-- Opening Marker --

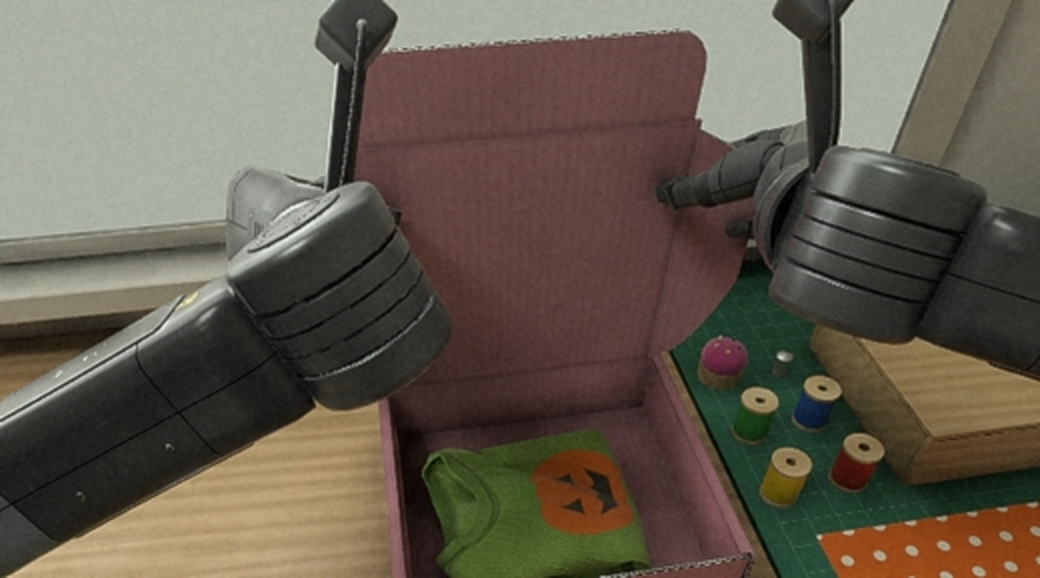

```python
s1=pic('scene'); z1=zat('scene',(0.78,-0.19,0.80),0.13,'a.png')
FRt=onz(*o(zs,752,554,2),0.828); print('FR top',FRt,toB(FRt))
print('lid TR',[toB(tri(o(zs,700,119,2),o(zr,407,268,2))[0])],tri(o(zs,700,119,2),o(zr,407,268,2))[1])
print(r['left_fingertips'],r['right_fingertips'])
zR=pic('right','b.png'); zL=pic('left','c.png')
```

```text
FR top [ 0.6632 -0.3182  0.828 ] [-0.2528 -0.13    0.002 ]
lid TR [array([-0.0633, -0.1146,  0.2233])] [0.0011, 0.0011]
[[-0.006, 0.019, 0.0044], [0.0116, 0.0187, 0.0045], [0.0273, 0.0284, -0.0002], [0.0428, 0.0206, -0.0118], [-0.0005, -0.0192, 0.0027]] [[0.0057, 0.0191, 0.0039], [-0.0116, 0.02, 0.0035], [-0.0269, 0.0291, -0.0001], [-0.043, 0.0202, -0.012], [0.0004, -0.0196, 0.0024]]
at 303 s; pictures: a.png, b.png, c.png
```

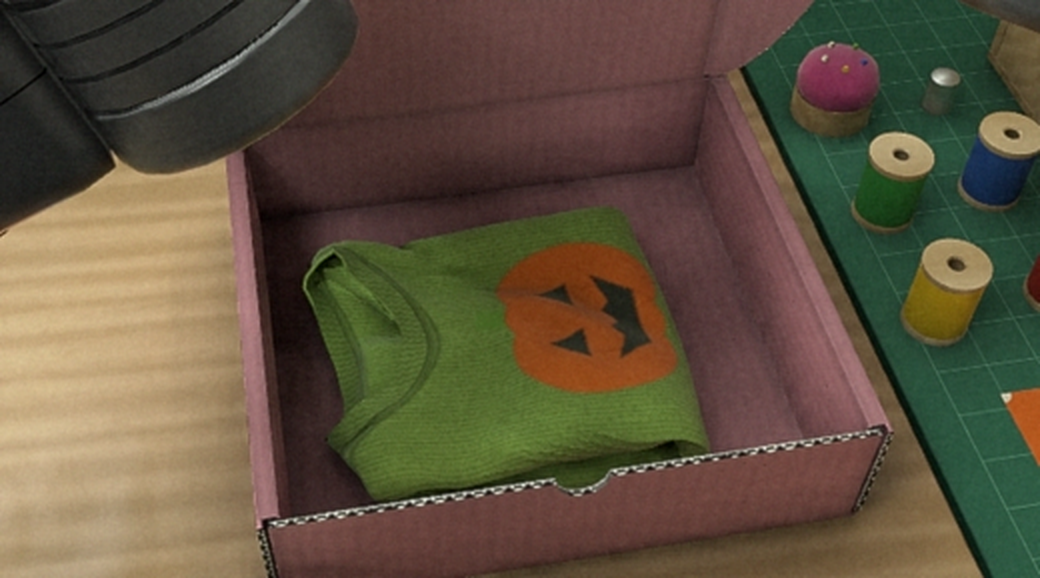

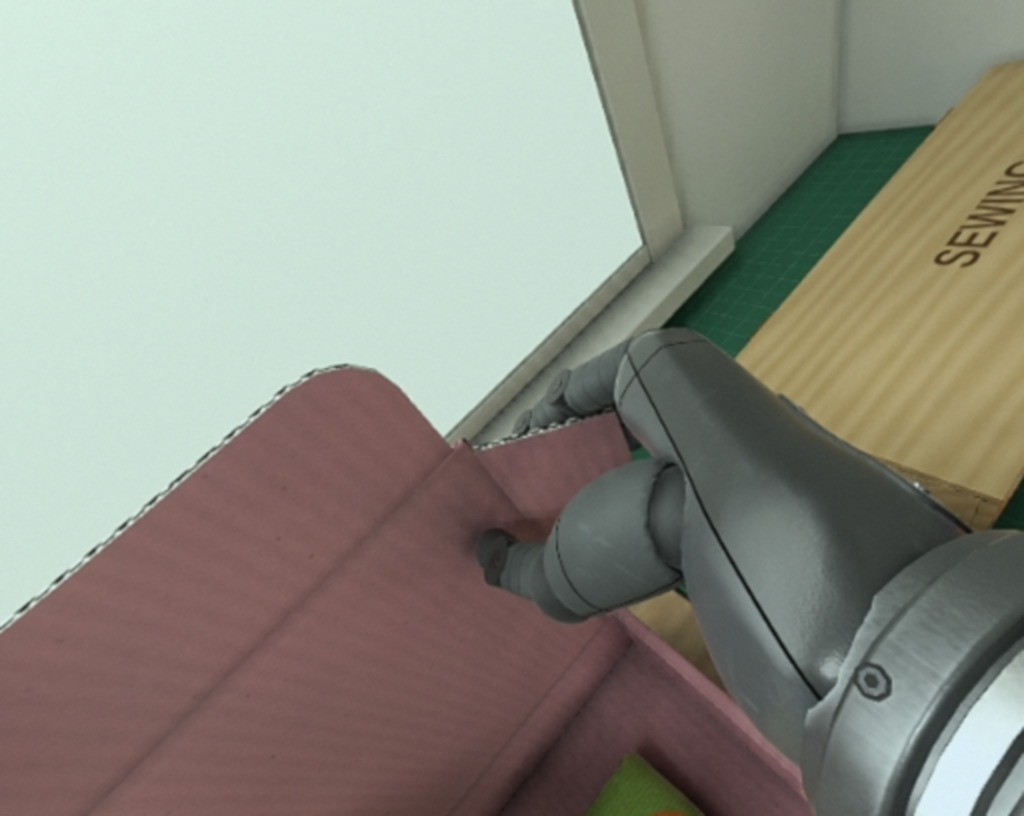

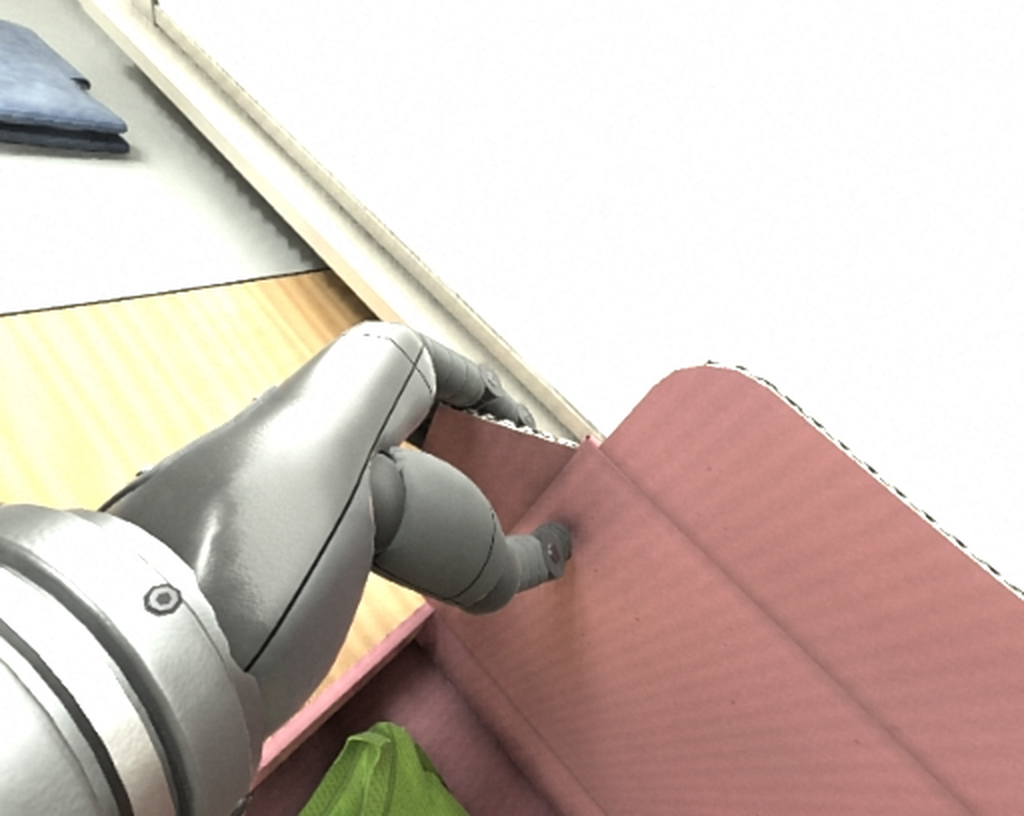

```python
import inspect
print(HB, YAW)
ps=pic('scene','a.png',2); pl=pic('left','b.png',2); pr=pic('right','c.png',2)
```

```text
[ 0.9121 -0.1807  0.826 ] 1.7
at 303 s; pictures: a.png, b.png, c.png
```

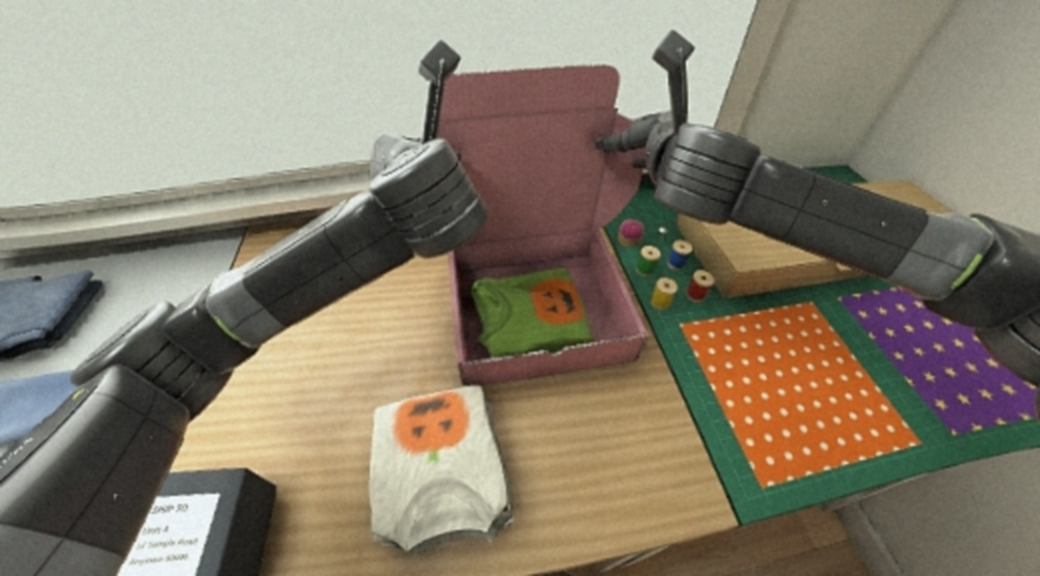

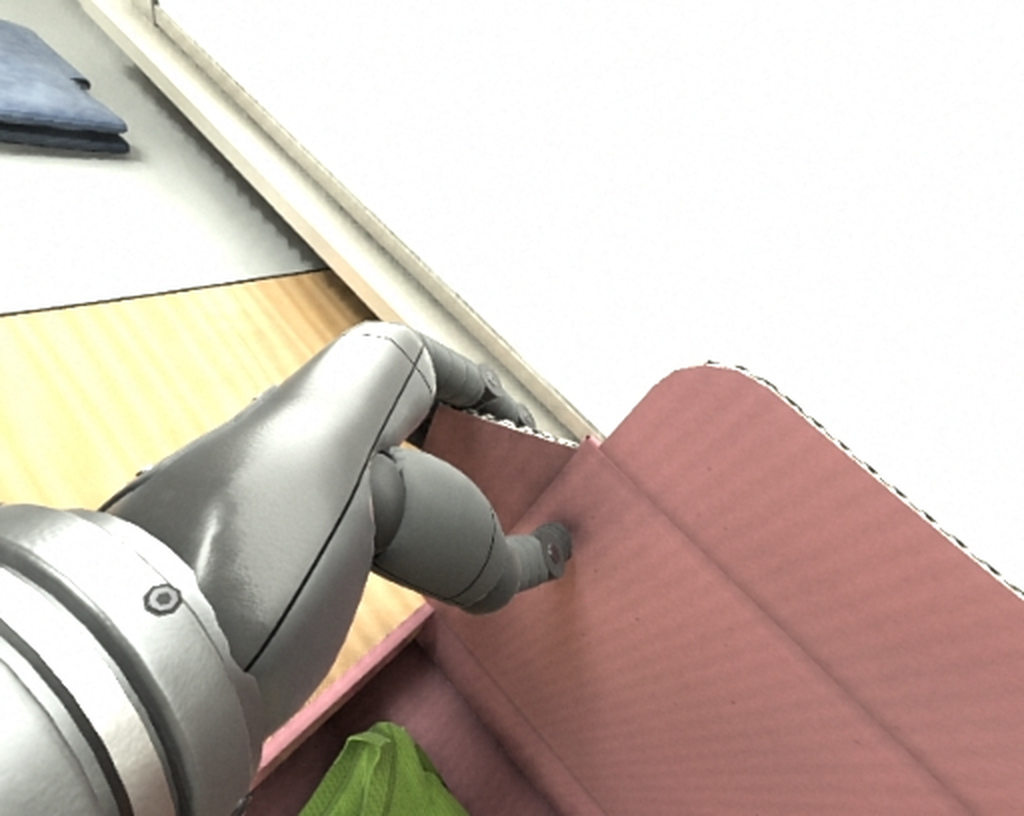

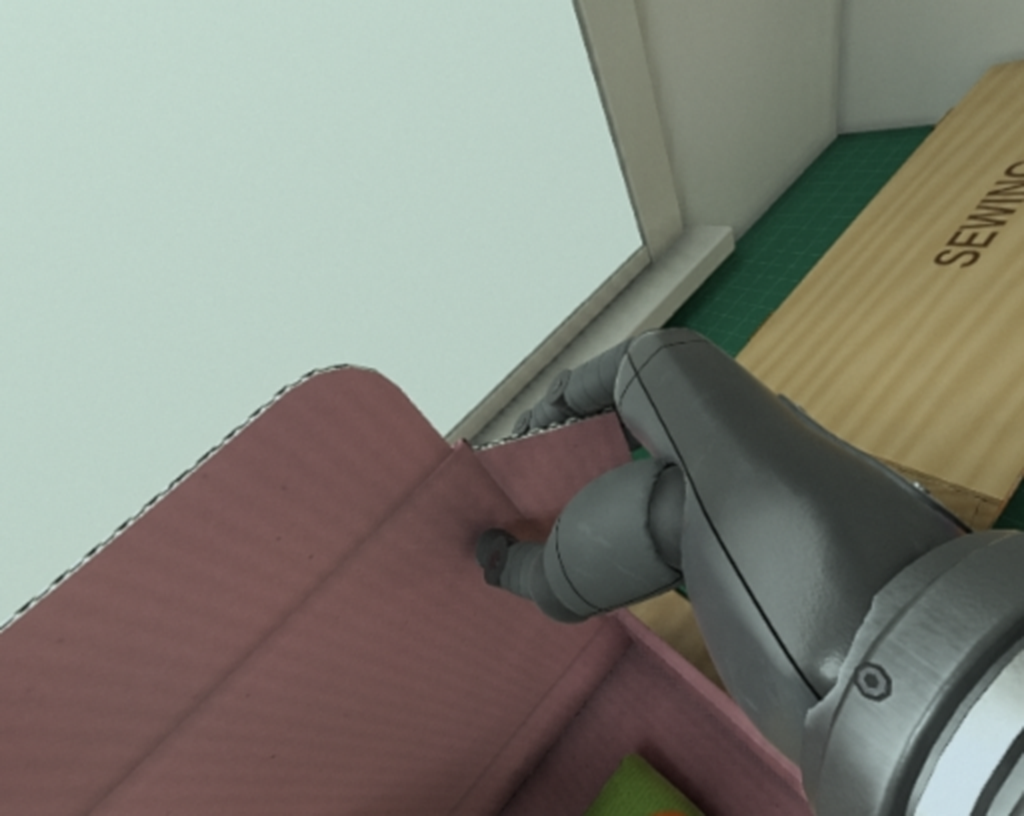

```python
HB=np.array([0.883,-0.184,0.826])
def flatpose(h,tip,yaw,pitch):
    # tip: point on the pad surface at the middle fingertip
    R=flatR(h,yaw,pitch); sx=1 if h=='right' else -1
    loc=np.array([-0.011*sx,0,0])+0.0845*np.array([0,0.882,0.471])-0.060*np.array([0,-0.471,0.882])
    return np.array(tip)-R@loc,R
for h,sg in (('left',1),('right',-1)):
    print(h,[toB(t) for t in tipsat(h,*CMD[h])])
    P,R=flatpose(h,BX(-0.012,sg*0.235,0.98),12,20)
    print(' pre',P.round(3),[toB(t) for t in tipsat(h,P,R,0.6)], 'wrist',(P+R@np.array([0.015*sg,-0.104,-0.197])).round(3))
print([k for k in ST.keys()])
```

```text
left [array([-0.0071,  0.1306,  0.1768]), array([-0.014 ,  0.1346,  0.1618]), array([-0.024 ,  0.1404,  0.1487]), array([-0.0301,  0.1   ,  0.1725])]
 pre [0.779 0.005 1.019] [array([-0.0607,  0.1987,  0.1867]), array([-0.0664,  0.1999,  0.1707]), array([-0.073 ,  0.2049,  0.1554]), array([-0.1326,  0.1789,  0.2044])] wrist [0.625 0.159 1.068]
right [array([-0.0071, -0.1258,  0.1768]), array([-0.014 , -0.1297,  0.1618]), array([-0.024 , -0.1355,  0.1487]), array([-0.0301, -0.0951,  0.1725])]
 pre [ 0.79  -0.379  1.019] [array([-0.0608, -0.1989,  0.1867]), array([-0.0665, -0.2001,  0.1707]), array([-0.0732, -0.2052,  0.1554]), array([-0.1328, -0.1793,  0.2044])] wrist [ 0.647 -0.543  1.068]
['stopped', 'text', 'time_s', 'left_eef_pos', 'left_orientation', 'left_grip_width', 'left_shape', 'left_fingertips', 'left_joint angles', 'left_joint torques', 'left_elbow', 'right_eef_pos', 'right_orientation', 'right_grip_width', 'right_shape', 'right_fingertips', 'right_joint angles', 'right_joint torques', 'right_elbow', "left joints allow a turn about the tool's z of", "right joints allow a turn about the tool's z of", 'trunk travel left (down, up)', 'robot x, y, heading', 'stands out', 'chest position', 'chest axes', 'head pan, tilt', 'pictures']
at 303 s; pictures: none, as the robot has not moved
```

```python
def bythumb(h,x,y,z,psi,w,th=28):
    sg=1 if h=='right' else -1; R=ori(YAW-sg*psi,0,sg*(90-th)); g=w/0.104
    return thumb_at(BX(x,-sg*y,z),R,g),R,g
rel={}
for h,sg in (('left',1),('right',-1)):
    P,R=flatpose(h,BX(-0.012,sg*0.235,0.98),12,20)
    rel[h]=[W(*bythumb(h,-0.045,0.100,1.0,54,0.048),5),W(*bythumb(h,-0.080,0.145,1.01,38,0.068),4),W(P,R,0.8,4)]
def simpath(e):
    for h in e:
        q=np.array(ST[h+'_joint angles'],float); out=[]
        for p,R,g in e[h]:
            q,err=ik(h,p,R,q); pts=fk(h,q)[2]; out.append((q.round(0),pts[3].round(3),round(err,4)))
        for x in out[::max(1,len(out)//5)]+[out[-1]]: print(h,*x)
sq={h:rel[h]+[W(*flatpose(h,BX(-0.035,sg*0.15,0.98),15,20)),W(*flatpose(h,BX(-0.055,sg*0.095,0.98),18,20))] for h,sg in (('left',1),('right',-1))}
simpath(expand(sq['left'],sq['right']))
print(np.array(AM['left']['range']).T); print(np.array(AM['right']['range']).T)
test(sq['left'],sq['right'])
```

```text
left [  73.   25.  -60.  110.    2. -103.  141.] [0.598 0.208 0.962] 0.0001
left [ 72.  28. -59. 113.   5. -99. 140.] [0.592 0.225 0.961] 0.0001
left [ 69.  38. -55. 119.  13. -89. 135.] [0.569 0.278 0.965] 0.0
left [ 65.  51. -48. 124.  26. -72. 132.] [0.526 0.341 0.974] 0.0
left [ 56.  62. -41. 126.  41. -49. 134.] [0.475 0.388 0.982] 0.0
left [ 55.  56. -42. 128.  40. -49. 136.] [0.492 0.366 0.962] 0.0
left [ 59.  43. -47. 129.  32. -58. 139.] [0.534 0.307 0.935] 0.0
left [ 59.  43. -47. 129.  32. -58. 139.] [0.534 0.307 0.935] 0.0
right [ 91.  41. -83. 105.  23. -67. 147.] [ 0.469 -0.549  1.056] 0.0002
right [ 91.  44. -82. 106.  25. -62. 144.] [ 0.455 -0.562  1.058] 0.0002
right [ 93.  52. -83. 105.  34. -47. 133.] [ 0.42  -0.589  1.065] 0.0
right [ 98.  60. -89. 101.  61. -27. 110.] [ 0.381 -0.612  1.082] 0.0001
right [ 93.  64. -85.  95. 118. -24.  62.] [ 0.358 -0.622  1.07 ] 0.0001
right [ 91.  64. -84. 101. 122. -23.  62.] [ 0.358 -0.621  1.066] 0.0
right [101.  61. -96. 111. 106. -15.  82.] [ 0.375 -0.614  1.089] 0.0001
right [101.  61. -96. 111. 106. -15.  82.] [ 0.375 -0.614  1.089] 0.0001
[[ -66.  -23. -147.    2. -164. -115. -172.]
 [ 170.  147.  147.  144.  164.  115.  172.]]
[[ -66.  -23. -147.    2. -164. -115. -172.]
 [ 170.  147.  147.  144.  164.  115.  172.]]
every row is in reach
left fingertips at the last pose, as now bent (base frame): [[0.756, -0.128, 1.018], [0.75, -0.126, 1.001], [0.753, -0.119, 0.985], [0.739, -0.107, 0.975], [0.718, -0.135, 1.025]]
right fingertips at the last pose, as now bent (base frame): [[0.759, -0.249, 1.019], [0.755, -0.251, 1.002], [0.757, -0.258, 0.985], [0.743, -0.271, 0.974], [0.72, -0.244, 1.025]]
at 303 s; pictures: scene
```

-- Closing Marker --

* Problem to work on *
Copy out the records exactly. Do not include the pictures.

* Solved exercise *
```python
s1=pic('scene'); z1=zat('scene',(0.78,-0.19,0.80),0.13,'a.png')
FRt=onz(*o(zs,752,554,2),0.828); print('FR top',FRt,toB(FRt))
print('lid TR',[toB(tri(o(zs,700,119,2),o(zr,407,268,2))[0])],tri(o(zs,700,119,2),o(zr,407,268,2))[1])
print(r['left_fingertips'],r['right_fingertips'])
zR=pic('right','b.png'); zL=pic('left','c.png')
```

```text
FR top [ 0.6632 -0.3182  0.828 ] [-0.2528 -0.13    0.002 ]
lid TR [array([-0.0633, -0.1146,  0.2233])] [0.0011, 0.0011]
[[-0.006, 0.019, 0.0044], [0.0116, 0.0187, 0.0045], [0.0273, 0.0284, -0.0002], [0.0428, 0.0206, -0.0118], [-0.0005, -0.0192, 0.0027]] [[0.0057, 0.0191, 0.0039], [-0.0116, 0.02, 0.0035], [-0.0269, 0.0291, -0.0001], [-0.043, 0.0202, -0.012], [0.0004, -0.0196, 0.0024]]
at 303 s; pictures: a.png, b.png, c.png
```




```python
import inspect
print(HB, YAW)
ps=pic('scene','a.png',2); pl=pic('left','b.png',2); pr=pic('right','c.png',2)
```

```text
[ 0.9121 -0.1807  0.826 ] 1.7
at 303 s; pictures: a.png, b.png, c.png
```




```python
HB=np.array([0.883,-0.184,0.826])
def flatpose(h,tip,yaw,pitch):
    # tip: point on the pad surface at the middle fingertip
    R=flatR(h,yaw,pitch); sx=1 if h=='right' else -1
    loc=np.array([-0.011*sx,0,0])+0.0845*np.array([0,0.882,0.471])-0.060*np.array([0,-0.471,0.882])
    return np.array(tip)-R@loc,R
for h,sg in (('left',1),('right',-1)):
    print(h,[toB(t) for t in tipsat(h,*CMD[h])])
    P,R=flatpose(h,BX(-0.012,sg*0.235,0.98),12,20)
    print(' pre',P.round(3),[toB(t) for t in tipsat(h,P,R,0.6)], 'wrist',(P+R@np.array([0.015*sg,-0.104,-0.197])).round(3))
print([k for k in ST.keys()])
```

```text
left [array([-0.0071,  0.1306,  0.1768]), array([-0.014 ,  0.1346,  0.1618]), array([-0.024 ,  0.1404,  0.1487]), array([-0.0301,  0.1   ,  0.1725])]
 pre [0.779 0.005 1.019] [array([-0.0607,  0.1987,  0.1867]), array([-0.0664,  0.1999,  0.1707]), array([-0.073 ,  0.2049,  0.1554]), array([-0.1326,  0.1789,  0.2044])] wrist [0.625 0.159 1.068]
right [array([-0.0071, -0.1258,  0.1768]), array([-0.014 , -0.1297,  0.1618]), array([-0.024 , -0.1355,  0.1487]), array([-0.0301, -0.0951,  0.1725])]
 pre [ 0.79  -0.379  1.019] [array([-0.0608, -0.1989,  0.1867]), array([-0.0665, -0.2001,  0.1707]), array([-0.0732, -0.2052,  0.1554]), array([-0.1328, -0.1793,  0.2044])] wrist [ 0.647 -0.543  1.068]
['stopped', 'text', 'time_s', 'left_eef_pos', 'left_orientation', 'left_grip_width', 'left_shape', 'left_fingertips', 'left_joint angles', 'left_joint torques', 'left_elbow', 'right_eef_pos', 'right_orientation', 'right_grip_width', 'right_shape', 'right_fingertips', 'right_joint angles', 'right_joint torques', 'right_elbow', "left joints allow a turn about the tool's z of", "right joints allow a turn about the tool's z of", 'trunk travel left (down, up)', 'robot x, y, heading', 'stands out', 'chest position', 'chest axes', 'head pan, tilt', 'pictures']
at 303 s; pictures: none, as the robot has not moved
```

```python
def bythumb(h,x,y,z,psi,w,th=28):
    sg=1 if h=='right' else -1; R=ori(YAW-sg*psi,0,sg*(90-th)); g=w/0.104
    return thumb_at(BX(x,-sg*y,z),R,g),R,g
rel={}
for h,sg in (('left',1),('right',-1)):
    P,R=flatpose(h,BX(-0.012,sg*0.235,0.98),12,20)
    rel[h]=[W(*bythumb(h,-0.045,0.100,1.0,54,0.048),5),W(*bythumb(h,-0.080,0.145,1.01,38,0.068),4),W(P,R,0.8,4)]
def simpath(e):
    for h in e:
        q=np.array(ST[h+'_joint angles'],float); out=[]
        for p,R,g in e[h]:
            q,err=ik(h,p,R,q); pts=fk(h,q)[2]; out.append((q.round(0),pts[3].round(3),round(err,4)))
        for x in out[::max(1,len(out)//5)]+[out[-1]]: print(h,*x)
sq={h:rel[h]+[W(*flatpose(h,BX(-0.035,sg*0.15,0.98),15,20)),W(*flatpose(h,BX(-0.055,sg*0.095,0.98),18,20))] for h,sg in (('left',1),('right',-1))}
simpath(expand(sq['left'],sq['right']))
print(np.array(AM['left']['range']).T); print(np.array(AM['right']['range']).T)
test(sq['left'],sq['right'])
```

```text
left [  73.   25.  -60.  110.    2. -103.  141.] [0.598 0.208 0.962] 0.0001
left [ 72.  28. -59. 113.   5. -99. 140.] [0.592 0.225 0.961] 0.0001
left [ 69.  38. -55. 119.  13. -89. 135.] [0.569 0.278 0.965] 0.0
left [ 65.  51. -48. 124.  26. -72. 132.] [0.526 0.341 0.974] 0.0
left [ 56.  62. -41. 126.  41. -49. 134.] [0.475 0.388 0.982] 0.0
left [ 55.  56. -42. 128.  40. -49. 136.] [0.492 0.366 0.962] 0.0
left [ 59.  43. -47. 129.  32. -58. 139.] [0.534 0.307 0.935] 0.0
left [ 59.  43. -47. 129.  32. -58. 139.] [0.534 0.307 0.935] 0.0
right [ 91.  41. -83. 105.  23. -67. 147.] [ 0.469 -0.549  1.056] 0.0002
right [ 91.  44. -82. 106.  25. -62. 144.] [ 0.455 -0.562  1.058] 0.0002
right [ 93.  52. -83. 105.  34. -47. 133.] [ 0.42  -0.589  1.065] 0.0
right [ 98.  60. -89. 101.  61. -27. 110.] [ 0.381 -0.612  1.082] 0.0001
right [ 93.  64. -85.  95. 118. -24.  62.] [ 0.358 -0.622  1.07 ] 0.0001
right [ 91.  64. -84. 101. 122. -23.  62.] [ 0.358 -0.621  1.066] 0.0
right [101.  61. -96. 111. 106. -15.  82.] [ 0.375 -0.614  1.089] 0.0001
right [101.  61. -96. 111. 106. -15.  82.] [ 0.375 -0.614  1.089] 0.0001
[[ -66.  -23. -147.    2. -164. -115. -172.]
 [ 170.  147.  147.  144.  164.  115.  172.]]
[[ -66.  -23. -147.    2. -164. -115. -172.]
 [ 170.  147.  147.  144.  164.  115.  172.]]
every row is in reach
left fingertips at the last pose, as now bent (base frame): [[0.756, -0.128, 1.018], [0.75, -0.126, 1.001], [0.753, -0.119, 0.985], [0.739, -0.107, 0.975], [0.718, -0.135, 1.025]]
right fingertips at the last pose, as now bent (base frame): [[0.759, -0.249, 1.019], [0.755, -0.251, 1.002], [0.757, -0.258, 0.985], [0.743, -0.271, 0.974], [0.72, -0.244, 1.025]]
at 303 s; pictures: scene
```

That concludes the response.